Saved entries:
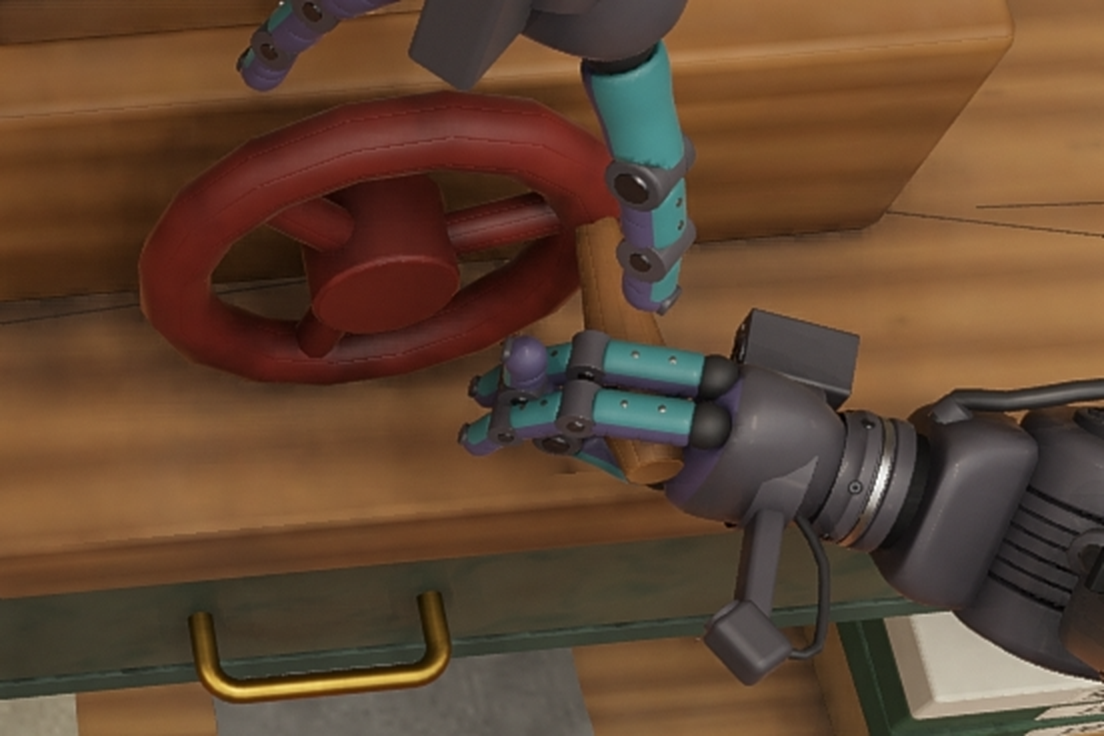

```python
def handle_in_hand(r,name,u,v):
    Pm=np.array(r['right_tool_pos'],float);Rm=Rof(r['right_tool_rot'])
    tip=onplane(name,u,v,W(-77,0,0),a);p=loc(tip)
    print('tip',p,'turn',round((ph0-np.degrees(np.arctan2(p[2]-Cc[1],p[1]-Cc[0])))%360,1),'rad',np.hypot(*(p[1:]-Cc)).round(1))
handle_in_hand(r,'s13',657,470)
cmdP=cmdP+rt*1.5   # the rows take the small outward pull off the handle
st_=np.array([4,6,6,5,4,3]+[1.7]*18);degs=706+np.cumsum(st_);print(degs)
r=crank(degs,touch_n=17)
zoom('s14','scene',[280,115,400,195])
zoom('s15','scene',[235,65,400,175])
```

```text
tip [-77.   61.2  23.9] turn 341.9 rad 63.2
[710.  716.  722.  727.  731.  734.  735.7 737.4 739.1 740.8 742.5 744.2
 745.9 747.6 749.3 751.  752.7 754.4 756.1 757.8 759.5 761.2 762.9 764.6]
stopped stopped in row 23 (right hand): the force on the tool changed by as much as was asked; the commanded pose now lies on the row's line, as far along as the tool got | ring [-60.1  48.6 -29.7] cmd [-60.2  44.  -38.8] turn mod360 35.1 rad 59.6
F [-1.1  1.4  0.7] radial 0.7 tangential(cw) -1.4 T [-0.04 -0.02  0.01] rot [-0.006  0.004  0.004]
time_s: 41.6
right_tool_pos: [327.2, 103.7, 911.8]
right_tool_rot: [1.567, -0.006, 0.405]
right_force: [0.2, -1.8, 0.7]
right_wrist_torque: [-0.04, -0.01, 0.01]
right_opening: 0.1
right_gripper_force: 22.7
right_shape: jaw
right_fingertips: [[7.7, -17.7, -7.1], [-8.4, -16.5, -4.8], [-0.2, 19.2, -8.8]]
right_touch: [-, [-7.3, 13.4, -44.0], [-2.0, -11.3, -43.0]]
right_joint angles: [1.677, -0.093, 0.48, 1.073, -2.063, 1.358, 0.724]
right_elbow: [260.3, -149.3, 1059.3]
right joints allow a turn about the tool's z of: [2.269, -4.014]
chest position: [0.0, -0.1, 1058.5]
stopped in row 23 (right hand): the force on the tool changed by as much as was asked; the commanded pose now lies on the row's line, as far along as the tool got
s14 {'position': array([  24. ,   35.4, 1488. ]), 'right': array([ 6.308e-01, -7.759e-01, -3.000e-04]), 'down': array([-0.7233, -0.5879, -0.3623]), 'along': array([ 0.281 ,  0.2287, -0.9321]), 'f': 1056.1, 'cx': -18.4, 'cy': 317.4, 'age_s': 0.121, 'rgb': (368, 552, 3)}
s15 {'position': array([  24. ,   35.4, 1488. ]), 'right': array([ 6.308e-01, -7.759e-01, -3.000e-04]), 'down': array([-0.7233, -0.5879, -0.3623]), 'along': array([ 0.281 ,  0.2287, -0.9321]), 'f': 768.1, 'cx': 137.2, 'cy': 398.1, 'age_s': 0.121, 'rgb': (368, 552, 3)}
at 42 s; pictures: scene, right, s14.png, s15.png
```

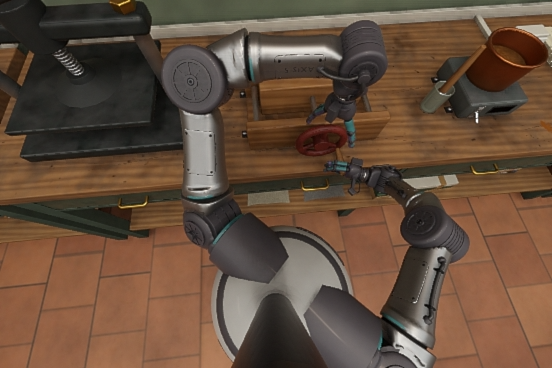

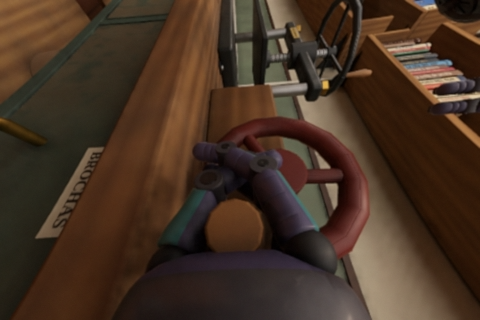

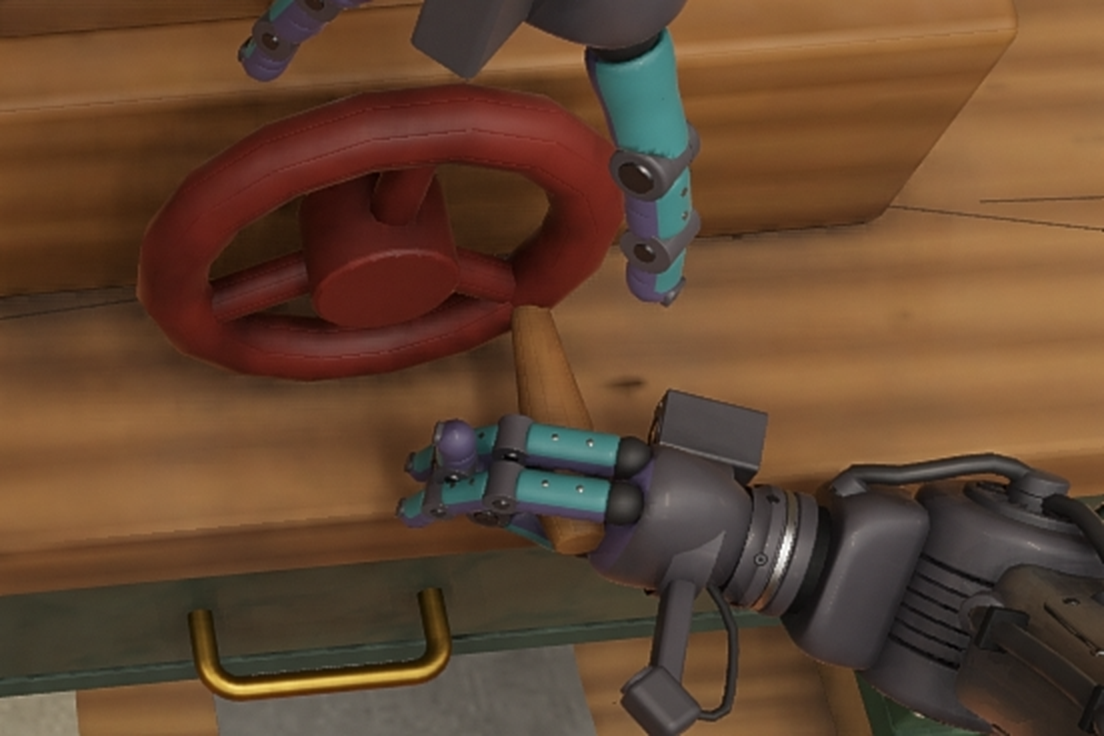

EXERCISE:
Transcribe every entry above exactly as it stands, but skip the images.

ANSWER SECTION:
```python
def handle_in_hand(r,name,u,v):
    Pm=np.array(r['right_tool_pos'],float);Rm=Rof(r['right_tool_rot'])
    tip=onplane(name,u,v,W(-77,0,0),a);p=loc(tip)
    print('tip',p,'turn',round((ph0-np.degrees(np.arctan2(p[2]-Cc[1],p[1]-Cc[0])))%360,1),'rad',np.hypot(*(p[1:]-Cc)).round(1))
handle_in_hand(r,'s13',657,470)
cmdP=cmdP+rt*1.5   # the rows take the small outward pull off the handle
st_=np.array([4,6,6,5,4,3]+[1.7]*18);degs=706+np.cumsum(st_);print(degs)
r=crank(degs,touch_n=17)
zoom('s14','scene',[280,115,400,195])
zoom('s15','scene',[235,65,400,175])
```

```text
tip [-77.   61.2  23.9] turn 341.9 rad 63.2
[710.  716.  722.  727.  731.  734.  735.7 737.4 739.1 740.8 742.5 744.2
 745.9 747.6 749.3 751.  752.7 754.4 756.1 757.8 759.5 761.2 762.9 764.6]
stopped stopped in row 23 (right hand): the force on the tool changed by as much as was asked; the commanded pose now lies on the row's line, as far along as the tool got | ring [-60.1  48.6 -29.7] cmd [-60.2  44.  -38.8] turn mod360 35.1 rad 59.6
F [-1.1  1.4  0.7] radial 0.7 tangential(cw) -1.4 T [-0.04 -0.02  0.01] rot [-0.006  0.004  0.004]
time_s: 41.6
right_tool_pos: [327.2, 103.7, 911.8]
right_tool_rot: [1.567, -0.006, 0.405]
right_force: [0.2, -1.8, 0.7]
right_wrist_torque: [-0.04, -0.01, 0.01]
right_opening: 0.1
right_gripper_force: 22.7
right_shape: jaw
right_fingertips: [[7.7, -17.7, -7.1], [-8.4, -16.5, -4.8], [-0.2, 19.2, -8.8]]
right_touch: [-, [-7.3, 13.4, -44.0], [-2.0, -11.3, -43.0]]
right_joint angles: [1.677, -0.093, 0.48, 1.073, -2.063, 1.358, 0.724]
right_elbow: [260.3, -149.3, 1059.3]
right joints allow a turn about the tool's z of: [2.269, -4.014]
chest position: [0.0, -0.1, 1058.5]
stopped in row 23 (right hand): the force on the tool changed by as much as was asked; the commanded pose now lies on the row's line, as far along as the tool got
s14 {'position': array([  24. ,   35.4, 1488. ]), 'right': array([ 6.308e-01, -7.759e-01, -3.000e-04]), 'down': array([-0.7233, -0.5879, -0.3623]), 'along': array([ 0.281 ,  0.2287, -0.9321]), 'f': 1056.1, 'cx': -18.4, 'cy': 317.4, 'age_s': 0.121, 'rgb': (368, 552, 3)}
s15 {'position': array([  24. ,   35.4, 1488. ]), 'right': array([ 6.308e-01, -7.759e-01, -3.000e-04]), 'down': array([-0.7233, -0.5879, -0.3623]), 'along': array([ 0.281 ,  0.2287, -0.9321]), 'f': 768.1, 'cx': 137.2, 'cy': 398.1, 'age_s': 0.121, 'rgb': (368, 552, 3)}
at 42 s; pictures: scene, right, s14.png, s15.png
```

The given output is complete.